Guiding through the Fog: Financial statement complexity and voluntary disclosure

Journal of Accounting and Economics 2016 62(2-3), 234-269
A growing literature documents that complex financial statements negatively affect the information environment. In this paper, we examine whether managers use voluntary disclosure to mitigate these negative effects. Employing cross-sectional and within-firm designs, we find a robust positive relation between financial statement complexity and voluntary disclosure. This relation is stronger when liquidity decreases around the filing of the financial statements, is stronger when firms have more outside monitors, and is weaker when firms have poor performance and greater earnings management. We also examine the relation between financial statement complexity and voluntary disclosure using two quasi-natural experiments. Employing a generalized difference-in-differences design, we find firms affected by the adoption of complex accounting standards (e.g., SFAS 133 and SFAS 157) increase their voluntary disclosure to a greater extent than unaffected firms.

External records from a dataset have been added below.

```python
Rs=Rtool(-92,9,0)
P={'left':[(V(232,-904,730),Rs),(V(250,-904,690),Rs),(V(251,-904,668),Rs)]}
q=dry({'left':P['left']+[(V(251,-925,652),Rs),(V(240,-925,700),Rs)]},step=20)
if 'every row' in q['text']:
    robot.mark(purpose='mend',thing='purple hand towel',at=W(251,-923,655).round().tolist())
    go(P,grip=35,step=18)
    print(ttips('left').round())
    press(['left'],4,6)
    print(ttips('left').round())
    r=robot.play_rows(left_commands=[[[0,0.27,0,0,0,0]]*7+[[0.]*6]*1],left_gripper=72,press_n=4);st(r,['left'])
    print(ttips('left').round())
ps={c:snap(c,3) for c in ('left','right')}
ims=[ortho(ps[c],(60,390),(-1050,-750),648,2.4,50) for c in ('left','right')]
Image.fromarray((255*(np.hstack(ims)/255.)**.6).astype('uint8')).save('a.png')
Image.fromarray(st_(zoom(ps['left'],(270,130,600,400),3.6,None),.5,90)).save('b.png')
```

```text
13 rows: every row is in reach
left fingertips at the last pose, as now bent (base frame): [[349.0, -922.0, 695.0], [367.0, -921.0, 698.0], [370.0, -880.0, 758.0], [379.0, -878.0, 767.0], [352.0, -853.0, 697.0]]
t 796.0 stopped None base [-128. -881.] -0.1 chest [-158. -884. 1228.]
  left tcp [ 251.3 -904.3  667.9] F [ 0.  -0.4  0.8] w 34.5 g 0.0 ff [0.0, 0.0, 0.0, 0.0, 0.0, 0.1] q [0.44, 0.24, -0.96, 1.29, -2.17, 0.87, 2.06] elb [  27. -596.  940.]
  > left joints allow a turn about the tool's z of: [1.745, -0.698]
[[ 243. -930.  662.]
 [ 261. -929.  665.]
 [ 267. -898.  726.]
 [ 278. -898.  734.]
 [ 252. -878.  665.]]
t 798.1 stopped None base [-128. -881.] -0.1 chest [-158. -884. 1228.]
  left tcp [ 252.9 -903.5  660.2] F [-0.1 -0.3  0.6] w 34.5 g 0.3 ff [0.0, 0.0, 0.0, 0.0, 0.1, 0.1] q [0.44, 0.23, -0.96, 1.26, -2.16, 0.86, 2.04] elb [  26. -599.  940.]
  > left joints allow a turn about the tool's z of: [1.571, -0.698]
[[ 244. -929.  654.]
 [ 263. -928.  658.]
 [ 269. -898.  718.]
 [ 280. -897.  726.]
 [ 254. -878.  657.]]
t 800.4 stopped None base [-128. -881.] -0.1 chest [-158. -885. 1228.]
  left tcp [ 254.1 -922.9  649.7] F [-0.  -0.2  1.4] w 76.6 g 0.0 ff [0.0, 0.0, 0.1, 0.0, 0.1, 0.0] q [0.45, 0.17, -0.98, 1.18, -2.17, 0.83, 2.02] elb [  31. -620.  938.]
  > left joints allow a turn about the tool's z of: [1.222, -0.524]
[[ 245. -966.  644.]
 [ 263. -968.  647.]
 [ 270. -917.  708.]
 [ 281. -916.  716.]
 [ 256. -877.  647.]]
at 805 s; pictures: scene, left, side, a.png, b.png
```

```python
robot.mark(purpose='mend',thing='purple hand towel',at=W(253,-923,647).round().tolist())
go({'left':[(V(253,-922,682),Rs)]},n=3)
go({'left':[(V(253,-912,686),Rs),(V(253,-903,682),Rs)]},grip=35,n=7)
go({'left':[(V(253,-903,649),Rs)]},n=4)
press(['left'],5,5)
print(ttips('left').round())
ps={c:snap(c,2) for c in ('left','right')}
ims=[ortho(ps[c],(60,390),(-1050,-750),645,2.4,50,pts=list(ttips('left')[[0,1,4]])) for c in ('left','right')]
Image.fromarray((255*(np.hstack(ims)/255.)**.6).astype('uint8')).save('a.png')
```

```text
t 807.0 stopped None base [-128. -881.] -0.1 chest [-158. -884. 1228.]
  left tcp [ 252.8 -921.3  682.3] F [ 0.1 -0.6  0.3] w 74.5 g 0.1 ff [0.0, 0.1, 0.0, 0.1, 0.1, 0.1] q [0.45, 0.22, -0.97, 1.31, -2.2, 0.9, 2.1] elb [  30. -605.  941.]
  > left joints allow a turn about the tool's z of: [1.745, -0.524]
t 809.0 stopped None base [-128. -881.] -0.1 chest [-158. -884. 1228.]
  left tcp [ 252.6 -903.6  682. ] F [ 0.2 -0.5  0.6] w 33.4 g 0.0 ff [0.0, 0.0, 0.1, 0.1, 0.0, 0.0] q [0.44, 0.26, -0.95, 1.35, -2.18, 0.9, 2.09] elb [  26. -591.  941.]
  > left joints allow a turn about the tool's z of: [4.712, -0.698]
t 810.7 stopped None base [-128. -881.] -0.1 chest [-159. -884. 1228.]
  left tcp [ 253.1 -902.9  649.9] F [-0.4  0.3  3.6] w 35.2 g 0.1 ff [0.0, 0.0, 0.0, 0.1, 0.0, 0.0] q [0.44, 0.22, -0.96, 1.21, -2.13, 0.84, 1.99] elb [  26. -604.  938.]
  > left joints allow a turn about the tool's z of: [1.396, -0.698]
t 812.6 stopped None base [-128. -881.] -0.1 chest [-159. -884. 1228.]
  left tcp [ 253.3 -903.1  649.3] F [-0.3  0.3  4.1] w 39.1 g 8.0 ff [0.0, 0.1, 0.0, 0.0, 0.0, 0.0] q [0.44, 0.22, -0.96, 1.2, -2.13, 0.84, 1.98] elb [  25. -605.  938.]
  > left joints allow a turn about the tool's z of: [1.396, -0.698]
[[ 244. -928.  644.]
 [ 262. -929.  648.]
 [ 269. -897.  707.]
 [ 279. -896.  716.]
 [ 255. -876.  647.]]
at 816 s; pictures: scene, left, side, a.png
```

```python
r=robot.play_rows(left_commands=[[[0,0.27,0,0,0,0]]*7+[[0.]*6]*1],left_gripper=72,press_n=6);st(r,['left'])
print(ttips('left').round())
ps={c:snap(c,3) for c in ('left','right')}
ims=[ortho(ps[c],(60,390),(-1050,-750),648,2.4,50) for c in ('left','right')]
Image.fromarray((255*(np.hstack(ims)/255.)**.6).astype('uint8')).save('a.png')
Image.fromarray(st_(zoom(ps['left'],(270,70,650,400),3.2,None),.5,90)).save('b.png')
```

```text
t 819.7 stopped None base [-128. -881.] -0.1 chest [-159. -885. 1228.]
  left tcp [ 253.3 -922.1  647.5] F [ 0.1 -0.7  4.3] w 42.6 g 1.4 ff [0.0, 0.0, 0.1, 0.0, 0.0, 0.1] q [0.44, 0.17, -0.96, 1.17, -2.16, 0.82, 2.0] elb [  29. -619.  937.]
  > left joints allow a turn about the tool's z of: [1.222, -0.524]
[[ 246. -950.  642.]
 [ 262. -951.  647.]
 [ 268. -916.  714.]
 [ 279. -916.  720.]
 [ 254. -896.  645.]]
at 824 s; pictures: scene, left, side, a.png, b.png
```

Collectively, these findings suggest managers use voluntary disclosure to mitigate the negative effects of complex financial statements on the information environment.

The power of the pen and executive compensation

Journal of Financial Economics 2008 88(1), 1-25
We examine the press’ role in monitoring and influencing executive compensation practice using more than 11,000 press articles about CEO compensation from 1994 to 2002. Negative press coverage is more strongly related to excess annual pay than to raw annual pay, suggesting a sophisticated approach by the media in selecting CEOs to cover. However, negative coverage is also greater for CEOs with more option exercises, suggesting the press engages in some degree of “sensationalism.” We find little evidence that firms respond to negative press coverage by decreasing excess CEO compensation or increasing CEO turnover.